To see the underlying integer value, we can use a display format string. Format strings have a plus sign “+” as the first character. The format token “% s” means “show seconds since epoch”.
If we take the value of seconds returned by
dateand we feed it back in the
datecommand with the
-doption (show the time described by a string), will convert it back to a normal date and time.
fecha +% s
fecha -d @ 1633183955
We can show that the integer value actually represents time by showing the number of seconds, sleeping for 10 seconds, and showing the new number of seconds. The two integer values will be exactly 10 different.
fecha +% s && dormir 10 && fecha +% s
We have seen that we can spend a few seconds
datecommand and it becomes a date and time for us. If we do that using zero seconds as input to our value,
datewe should print the date and time from the Unix era.

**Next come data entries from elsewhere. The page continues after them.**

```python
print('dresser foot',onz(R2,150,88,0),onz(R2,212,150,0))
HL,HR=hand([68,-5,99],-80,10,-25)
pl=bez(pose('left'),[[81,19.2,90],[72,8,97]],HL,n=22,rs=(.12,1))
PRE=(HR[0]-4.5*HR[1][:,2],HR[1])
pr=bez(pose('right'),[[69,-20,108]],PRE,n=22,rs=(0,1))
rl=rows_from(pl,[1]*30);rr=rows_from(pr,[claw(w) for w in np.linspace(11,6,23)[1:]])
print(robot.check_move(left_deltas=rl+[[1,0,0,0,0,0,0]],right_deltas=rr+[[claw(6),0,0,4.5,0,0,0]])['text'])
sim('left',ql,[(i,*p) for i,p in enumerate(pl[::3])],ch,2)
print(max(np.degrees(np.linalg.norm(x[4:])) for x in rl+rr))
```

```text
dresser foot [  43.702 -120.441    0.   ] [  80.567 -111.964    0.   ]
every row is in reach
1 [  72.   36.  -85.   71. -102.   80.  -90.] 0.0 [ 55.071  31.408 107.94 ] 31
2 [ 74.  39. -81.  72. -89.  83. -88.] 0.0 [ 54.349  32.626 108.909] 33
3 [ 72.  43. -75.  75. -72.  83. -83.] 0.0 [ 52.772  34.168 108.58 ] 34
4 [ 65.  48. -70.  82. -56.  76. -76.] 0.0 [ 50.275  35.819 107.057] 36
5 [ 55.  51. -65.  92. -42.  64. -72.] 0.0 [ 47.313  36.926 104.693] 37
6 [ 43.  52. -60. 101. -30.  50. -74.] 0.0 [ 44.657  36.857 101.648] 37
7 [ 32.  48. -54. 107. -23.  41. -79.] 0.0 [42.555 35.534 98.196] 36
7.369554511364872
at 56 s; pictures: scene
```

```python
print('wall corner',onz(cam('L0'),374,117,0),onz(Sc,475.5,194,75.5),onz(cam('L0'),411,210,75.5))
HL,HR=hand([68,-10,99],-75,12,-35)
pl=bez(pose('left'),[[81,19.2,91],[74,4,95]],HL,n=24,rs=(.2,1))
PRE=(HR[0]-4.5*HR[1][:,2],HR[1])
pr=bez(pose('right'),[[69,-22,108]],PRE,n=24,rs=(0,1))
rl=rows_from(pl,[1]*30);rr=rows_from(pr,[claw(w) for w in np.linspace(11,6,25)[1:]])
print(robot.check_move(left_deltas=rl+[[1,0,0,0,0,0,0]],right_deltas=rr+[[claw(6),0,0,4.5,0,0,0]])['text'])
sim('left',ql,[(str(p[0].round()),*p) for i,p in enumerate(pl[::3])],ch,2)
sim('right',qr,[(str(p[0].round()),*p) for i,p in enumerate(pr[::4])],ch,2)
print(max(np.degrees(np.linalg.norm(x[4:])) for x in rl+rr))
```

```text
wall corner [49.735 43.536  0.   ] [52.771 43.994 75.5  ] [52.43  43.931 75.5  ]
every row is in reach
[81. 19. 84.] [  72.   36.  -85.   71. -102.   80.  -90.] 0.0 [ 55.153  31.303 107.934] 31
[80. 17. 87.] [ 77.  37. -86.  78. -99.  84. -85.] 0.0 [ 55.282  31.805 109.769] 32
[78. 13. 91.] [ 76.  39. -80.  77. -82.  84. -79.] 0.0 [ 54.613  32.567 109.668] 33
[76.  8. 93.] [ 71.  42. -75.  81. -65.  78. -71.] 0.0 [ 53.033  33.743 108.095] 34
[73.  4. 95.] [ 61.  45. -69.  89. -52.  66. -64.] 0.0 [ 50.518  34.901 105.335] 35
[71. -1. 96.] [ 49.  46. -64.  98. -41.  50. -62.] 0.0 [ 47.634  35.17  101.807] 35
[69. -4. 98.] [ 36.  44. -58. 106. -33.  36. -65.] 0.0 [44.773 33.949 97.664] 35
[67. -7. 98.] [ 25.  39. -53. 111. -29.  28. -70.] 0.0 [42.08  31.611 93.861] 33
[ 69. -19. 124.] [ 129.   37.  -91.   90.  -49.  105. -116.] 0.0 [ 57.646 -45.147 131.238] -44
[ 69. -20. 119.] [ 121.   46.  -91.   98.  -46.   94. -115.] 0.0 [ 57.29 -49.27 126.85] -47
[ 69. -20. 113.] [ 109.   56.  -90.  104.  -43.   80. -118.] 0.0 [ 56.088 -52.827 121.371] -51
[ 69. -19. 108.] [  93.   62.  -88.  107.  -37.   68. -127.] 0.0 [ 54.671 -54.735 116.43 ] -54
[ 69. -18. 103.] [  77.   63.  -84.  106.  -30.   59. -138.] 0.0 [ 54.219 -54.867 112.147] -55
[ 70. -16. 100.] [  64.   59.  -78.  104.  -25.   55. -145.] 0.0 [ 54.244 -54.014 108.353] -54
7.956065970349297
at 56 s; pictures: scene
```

TZ = fecha 'UTC' -d @ 0 + '% x% R'
The command breaks down like this:
- TZ = ‘UTC’ : The time was established using the Coordinated Universal Time (UTC, so we must tell you
datethat uses UTC. The “TZ =” construct sets the effective time zone for the current command only.
- date : The
- -d @ 0 : We tell
datethat uses a string as input, not the time “right now”. The string we pass has zero seconds.
- + ‘% x% R’ : the output format string. The format token “% x” indicates
datethe year, month and day are displayed. The format token “% R” indicates that
dateyou must use the 24-hour format for hours and minutes. Because there are spaces in the format string, we wrap the entire string in single quotes ”
'”So that the string is treated as a single element.
As expected, the departure is midnight on January 1, 1970.
Until next time
Simple is usually best. Counting the seconds from a fixed data is the easiest way to mark the passage of time. But the passage of time brings new challenges. With the fixes that have been implemented, it seems that we are clear until the year 2486.
I think it’s safe to say that we’ll worry about that a little bit closer to the moment.